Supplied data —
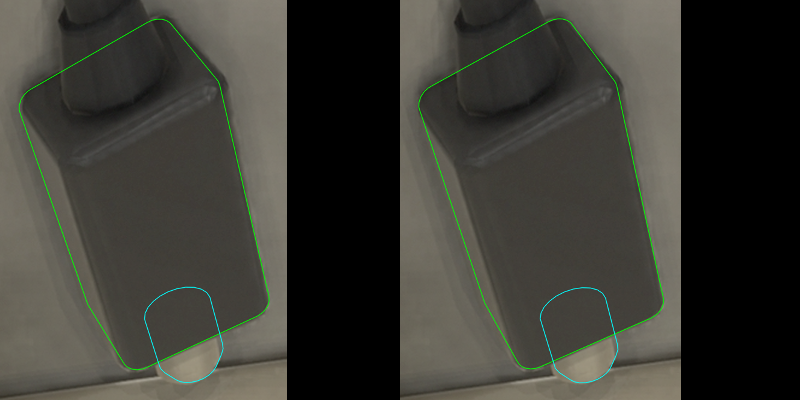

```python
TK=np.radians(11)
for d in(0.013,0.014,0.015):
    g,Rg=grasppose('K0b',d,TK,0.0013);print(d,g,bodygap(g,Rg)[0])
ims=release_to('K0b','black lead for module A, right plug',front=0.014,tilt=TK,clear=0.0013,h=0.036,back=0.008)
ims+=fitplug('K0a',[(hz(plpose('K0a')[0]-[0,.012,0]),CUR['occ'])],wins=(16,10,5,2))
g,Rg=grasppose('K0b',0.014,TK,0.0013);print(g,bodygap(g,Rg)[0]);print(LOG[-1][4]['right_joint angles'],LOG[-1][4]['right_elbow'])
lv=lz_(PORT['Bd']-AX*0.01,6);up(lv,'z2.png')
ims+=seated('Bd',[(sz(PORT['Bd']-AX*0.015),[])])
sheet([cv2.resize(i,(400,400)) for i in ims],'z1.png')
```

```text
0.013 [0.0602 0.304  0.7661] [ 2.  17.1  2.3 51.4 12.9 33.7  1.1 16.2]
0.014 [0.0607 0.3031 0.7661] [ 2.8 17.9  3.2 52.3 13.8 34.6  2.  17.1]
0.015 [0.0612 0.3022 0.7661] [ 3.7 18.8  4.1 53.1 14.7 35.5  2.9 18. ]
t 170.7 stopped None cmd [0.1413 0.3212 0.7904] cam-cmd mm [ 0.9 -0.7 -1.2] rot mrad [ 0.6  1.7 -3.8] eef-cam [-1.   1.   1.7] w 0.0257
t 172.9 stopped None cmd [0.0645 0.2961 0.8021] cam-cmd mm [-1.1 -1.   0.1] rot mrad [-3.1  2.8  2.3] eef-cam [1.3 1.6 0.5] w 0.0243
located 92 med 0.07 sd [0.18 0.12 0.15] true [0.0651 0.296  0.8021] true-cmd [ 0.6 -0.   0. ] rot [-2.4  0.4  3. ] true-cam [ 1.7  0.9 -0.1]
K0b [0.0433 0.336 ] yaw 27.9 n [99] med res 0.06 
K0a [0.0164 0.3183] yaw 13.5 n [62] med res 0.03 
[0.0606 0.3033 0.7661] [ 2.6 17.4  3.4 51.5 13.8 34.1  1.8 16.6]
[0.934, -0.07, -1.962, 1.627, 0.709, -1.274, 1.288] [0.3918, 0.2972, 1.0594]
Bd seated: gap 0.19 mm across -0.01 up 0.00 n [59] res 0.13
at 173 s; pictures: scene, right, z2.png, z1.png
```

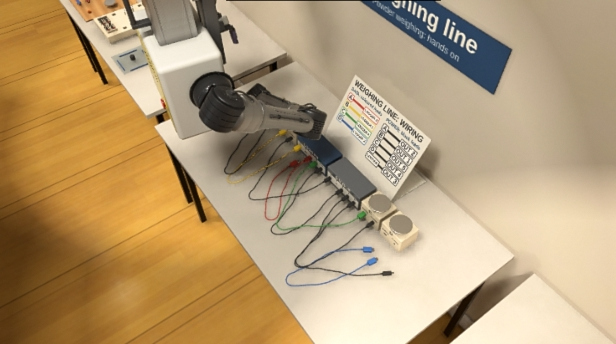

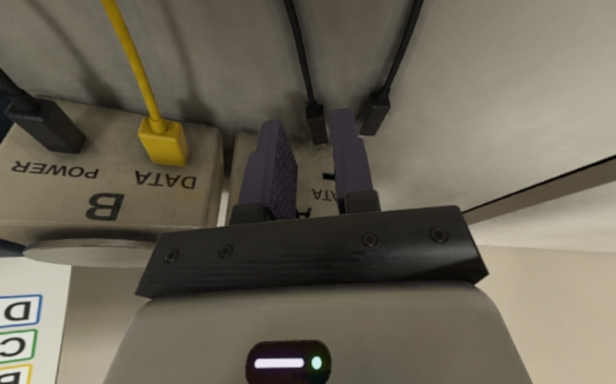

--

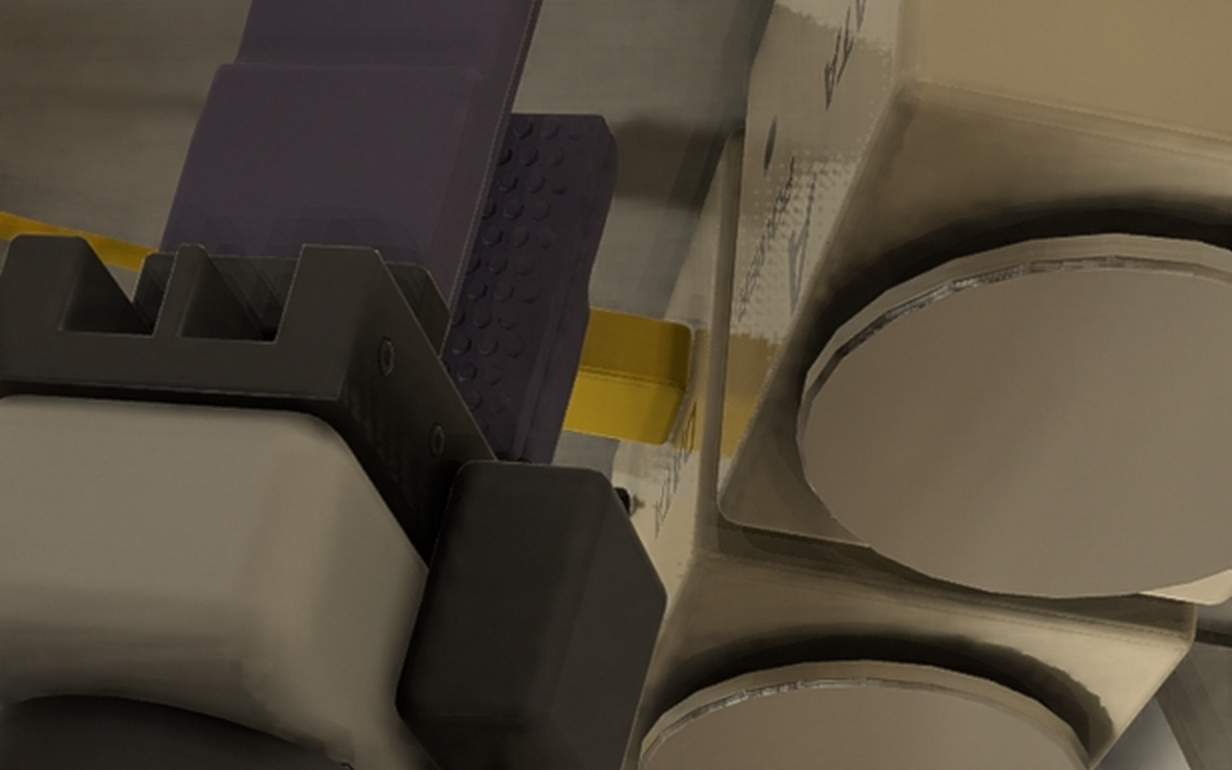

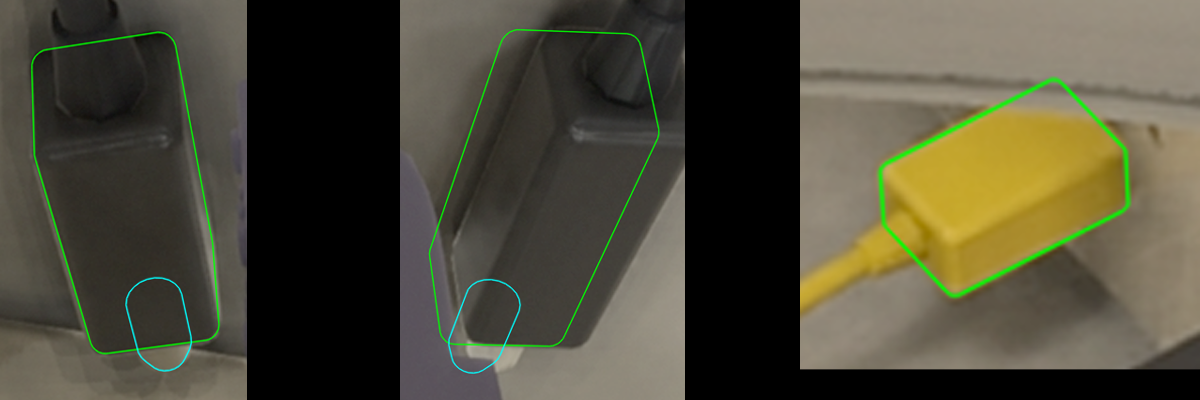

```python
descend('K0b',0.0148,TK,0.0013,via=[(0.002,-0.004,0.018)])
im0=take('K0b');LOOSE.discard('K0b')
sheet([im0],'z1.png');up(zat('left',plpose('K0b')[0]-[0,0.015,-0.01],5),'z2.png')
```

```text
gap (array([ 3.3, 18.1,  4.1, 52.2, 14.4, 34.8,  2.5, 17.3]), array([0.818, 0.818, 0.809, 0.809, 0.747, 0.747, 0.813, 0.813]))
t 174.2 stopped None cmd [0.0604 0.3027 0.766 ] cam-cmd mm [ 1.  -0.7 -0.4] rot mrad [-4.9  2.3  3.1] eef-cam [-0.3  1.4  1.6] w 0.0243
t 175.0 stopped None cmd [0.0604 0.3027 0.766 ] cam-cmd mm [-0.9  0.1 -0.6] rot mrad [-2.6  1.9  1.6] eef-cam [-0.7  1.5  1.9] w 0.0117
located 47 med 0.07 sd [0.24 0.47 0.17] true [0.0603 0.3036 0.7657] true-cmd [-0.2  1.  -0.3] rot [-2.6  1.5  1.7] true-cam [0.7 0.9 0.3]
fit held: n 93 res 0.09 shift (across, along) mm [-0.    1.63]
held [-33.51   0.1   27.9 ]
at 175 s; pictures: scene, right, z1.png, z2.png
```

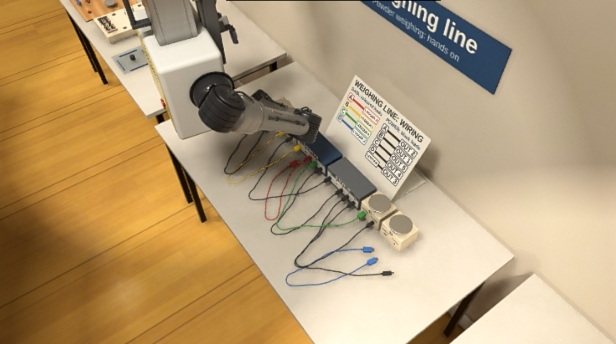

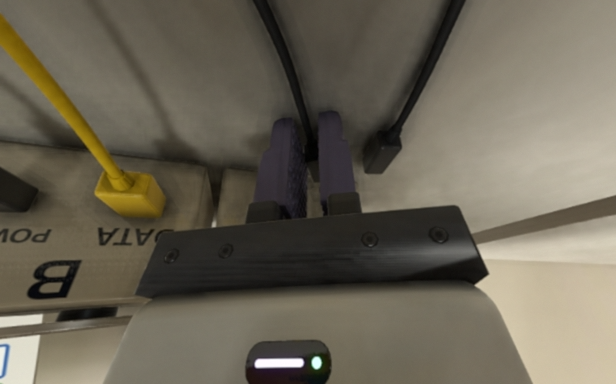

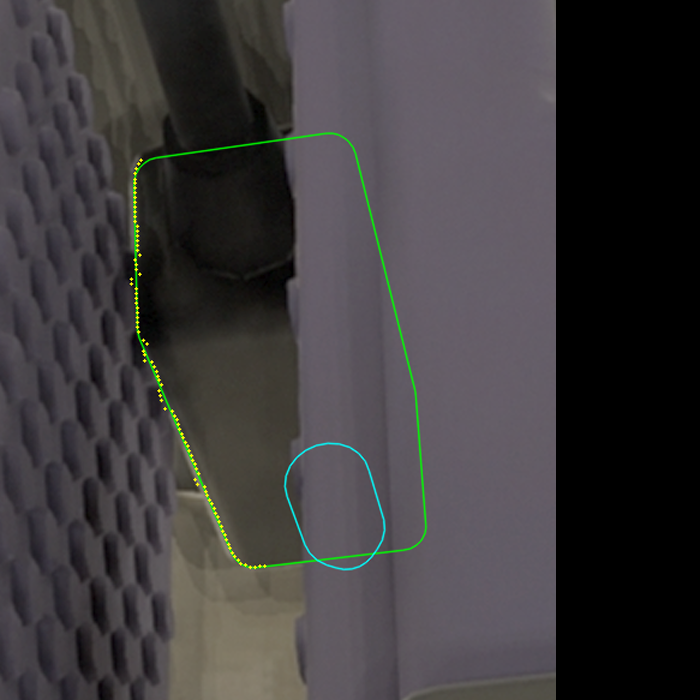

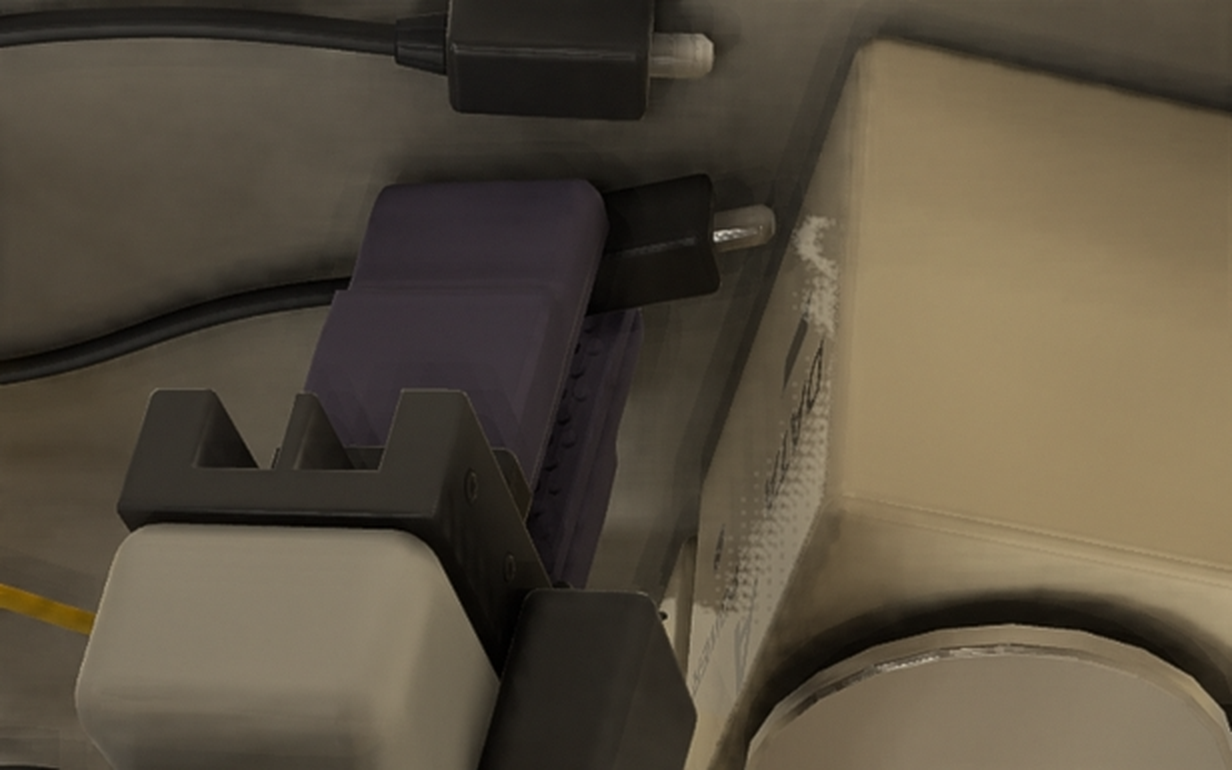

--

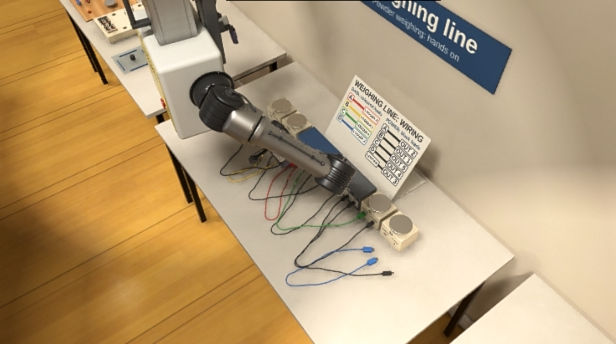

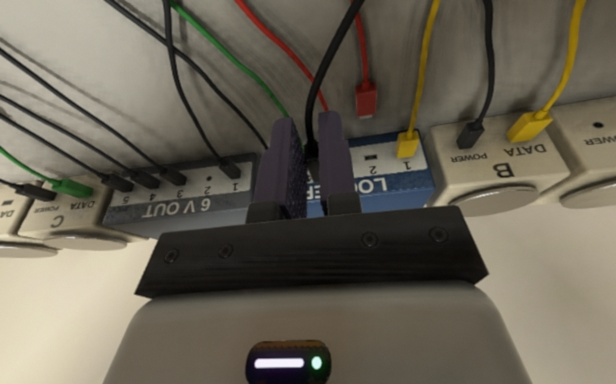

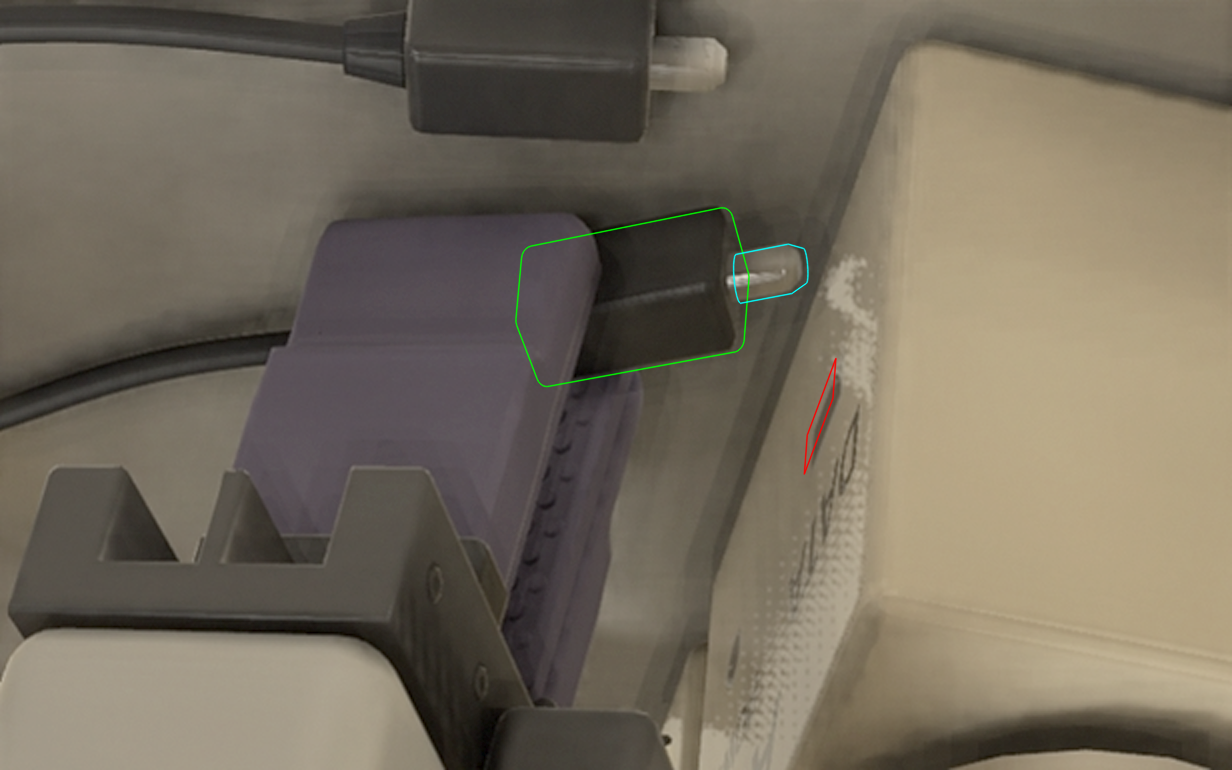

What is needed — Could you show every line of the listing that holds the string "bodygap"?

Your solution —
    g,Rg=grasppose('K0b',d,TK,0.0013);print(d,g,bodygap(g,Rg)[0])
g,Rg=grasppose('K0b',0.014,TK,0.0013);print(g,bodygap(g,Rg)[0]);print(LOG[-1][4]['right_joint angles'],LOG[-1][4]['right_elbow'])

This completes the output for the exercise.